CHARLES STEWARD

Patient Advocacy and Engagement Lead, Congenica

Dr Charles Steward is the Patient Advocacy and Engagement Lead at Congenica, a digital health company that assists clinicians and researchers to rapidly understand the genetic basis of rare diseases. He has around 28 years’ experience working with the human genome on the Wellcome Genome Campus, Cambridge UK. He spent 22 years at the Wellcome Sanger Institute, which is where he did his PhD, before moving to Congenica in 2016. During his time at Wellcome Sanger Institute, Dr Steward was a senior member of the Human and Vertebrate Analysis and Annotation team where he led the initial gene analysis and annotation for human chromosome 10 (Deloukas et al., Nature 2004) and established an international collaboration investigating the genomic contribution of early-onset epileptic encephalopathies (Steward et al.,npj Genomic Medicine 2019).

Dr Steward is a member of the Genomics England Participant Panel, UK and the Simons Searchlight Community Advisory Committee in the USA. He is the patron for the Hope for Paediatric Epilepsy (HOPE) – London charity and is also a scientific advisor for the UK Infantile Spasms Trust. He has recently been appointed to the International Cerebral Palsy Genomics Consortium Governance Council whose goal is to have cerebral palsy recognised as a disorder with a significant genetic basis. He is also involved with similar initiatives for preterm birth and is actively working with different groups around the world to achieve both goals.

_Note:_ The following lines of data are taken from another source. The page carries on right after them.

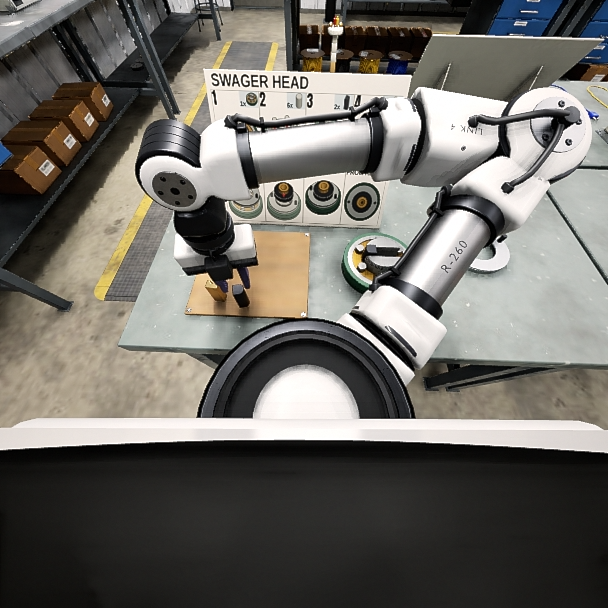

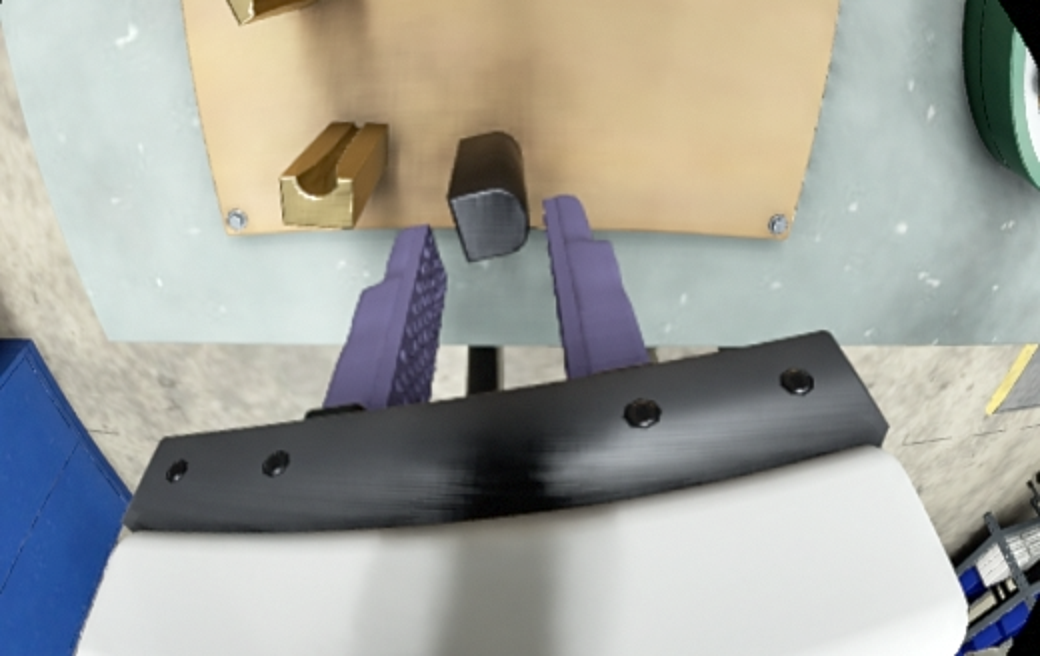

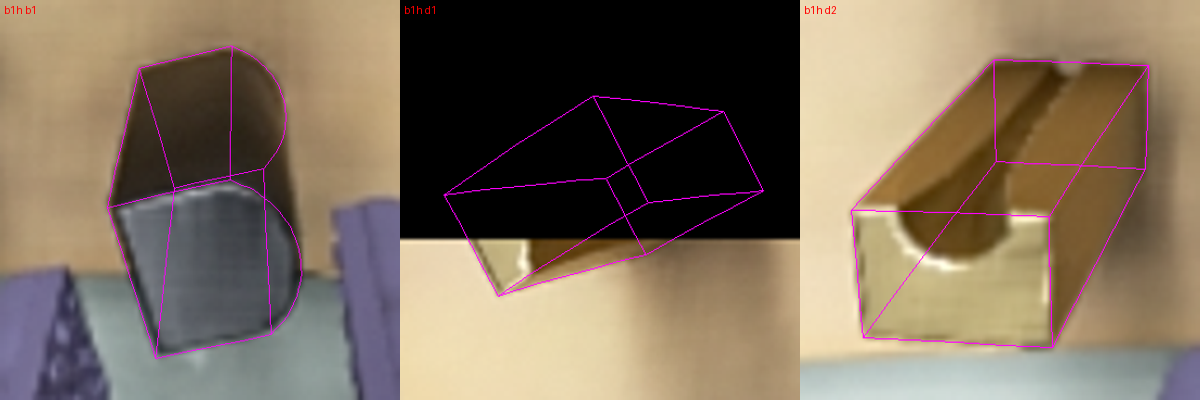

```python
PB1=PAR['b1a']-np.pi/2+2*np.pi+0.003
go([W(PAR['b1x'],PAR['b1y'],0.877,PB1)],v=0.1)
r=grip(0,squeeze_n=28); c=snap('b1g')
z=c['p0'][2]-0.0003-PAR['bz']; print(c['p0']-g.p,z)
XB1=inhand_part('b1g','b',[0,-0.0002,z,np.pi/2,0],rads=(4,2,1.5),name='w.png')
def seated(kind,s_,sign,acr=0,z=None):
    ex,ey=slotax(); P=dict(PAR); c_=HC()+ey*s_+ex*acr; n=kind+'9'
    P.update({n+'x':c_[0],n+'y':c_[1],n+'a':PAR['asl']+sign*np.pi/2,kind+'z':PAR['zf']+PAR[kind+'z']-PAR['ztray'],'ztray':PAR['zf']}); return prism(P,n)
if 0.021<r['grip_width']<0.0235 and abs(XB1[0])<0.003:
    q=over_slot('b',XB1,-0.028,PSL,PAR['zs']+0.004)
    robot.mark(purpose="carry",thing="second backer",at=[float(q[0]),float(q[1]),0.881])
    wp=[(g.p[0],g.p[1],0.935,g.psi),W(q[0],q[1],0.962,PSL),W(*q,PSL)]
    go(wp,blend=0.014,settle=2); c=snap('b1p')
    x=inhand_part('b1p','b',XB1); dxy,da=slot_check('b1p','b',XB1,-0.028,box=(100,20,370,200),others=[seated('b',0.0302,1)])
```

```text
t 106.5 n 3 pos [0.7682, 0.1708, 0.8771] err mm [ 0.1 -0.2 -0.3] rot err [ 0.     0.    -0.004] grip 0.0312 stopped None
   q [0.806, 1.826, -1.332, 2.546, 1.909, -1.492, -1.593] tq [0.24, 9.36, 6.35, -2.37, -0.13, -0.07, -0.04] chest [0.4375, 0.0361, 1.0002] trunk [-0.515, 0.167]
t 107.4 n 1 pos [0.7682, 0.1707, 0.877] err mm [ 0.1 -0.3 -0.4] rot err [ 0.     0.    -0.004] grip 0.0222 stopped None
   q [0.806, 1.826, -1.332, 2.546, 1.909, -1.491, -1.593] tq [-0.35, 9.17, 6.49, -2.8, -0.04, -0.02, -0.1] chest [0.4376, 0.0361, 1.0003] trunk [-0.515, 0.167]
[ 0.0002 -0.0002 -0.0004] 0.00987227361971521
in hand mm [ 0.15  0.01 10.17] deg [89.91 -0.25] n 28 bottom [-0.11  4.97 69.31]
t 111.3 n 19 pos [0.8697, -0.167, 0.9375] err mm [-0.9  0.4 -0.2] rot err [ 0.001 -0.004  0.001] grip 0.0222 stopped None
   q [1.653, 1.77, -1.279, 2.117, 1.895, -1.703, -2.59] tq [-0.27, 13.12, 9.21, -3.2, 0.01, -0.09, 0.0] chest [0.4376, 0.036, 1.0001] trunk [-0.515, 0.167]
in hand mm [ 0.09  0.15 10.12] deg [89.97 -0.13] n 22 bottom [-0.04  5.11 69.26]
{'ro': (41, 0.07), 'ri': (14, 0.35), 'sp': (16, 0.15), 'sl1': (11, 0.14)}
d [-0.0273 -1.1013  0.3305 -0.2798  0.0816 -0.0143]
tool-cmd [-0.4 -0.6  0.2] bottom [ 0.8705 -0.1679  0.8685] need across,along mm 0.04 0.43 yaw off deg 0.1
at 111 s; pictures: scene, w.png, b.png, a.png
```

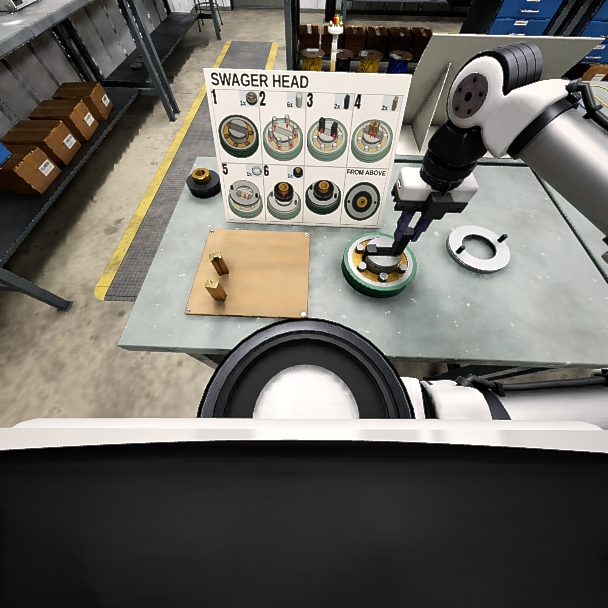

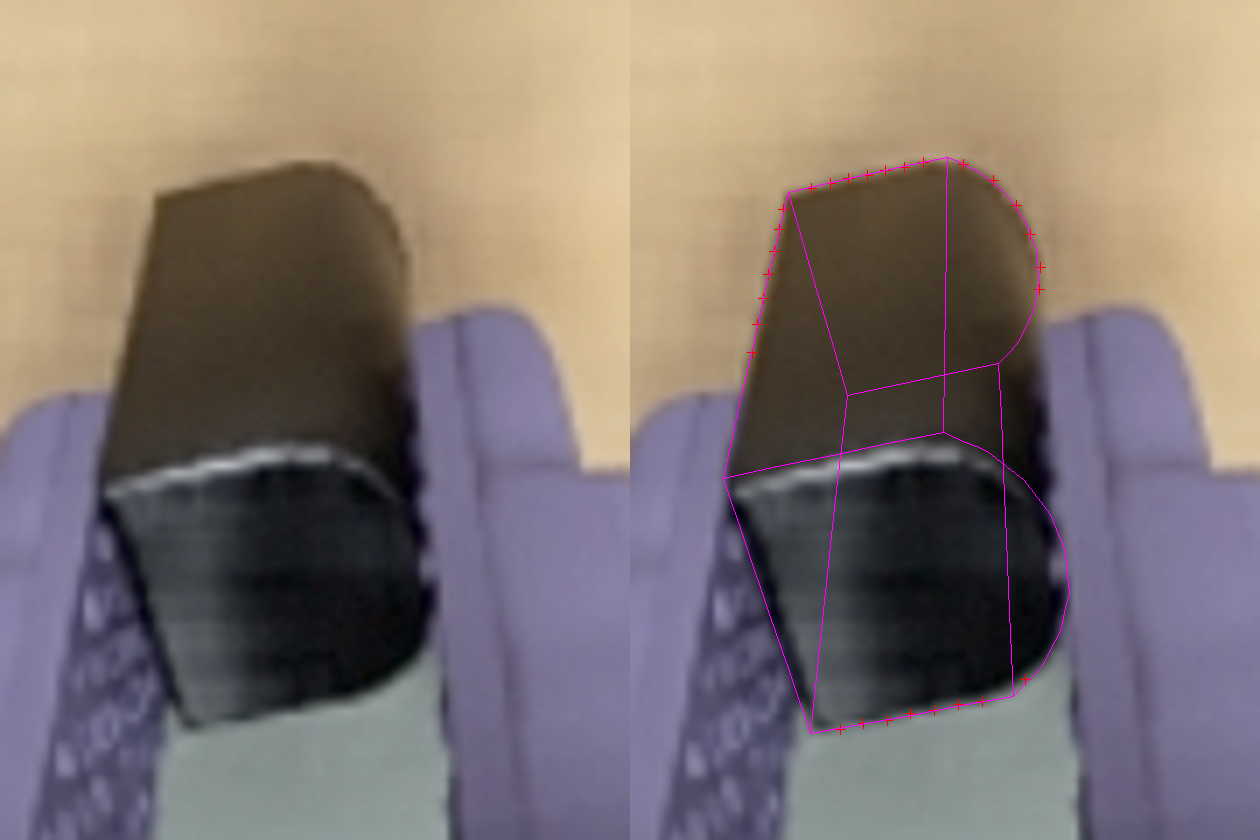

More importantly, however, Dr Steward is also a carer for his two young children both of whom have severe neurological disorders. He, his wife and children have had their genomes sequenced through different genome studies in the UK, including the Deciphering Developmental Disorders study, the 100,000 Genomes Project and the Next Generation Children study at Cambridge University but nothing has yet been found to explain their challenges.  He is passionate about the impact that patient advocacy and engagement and genomics can have in bringing about positive change for the patient, their families and caregivers.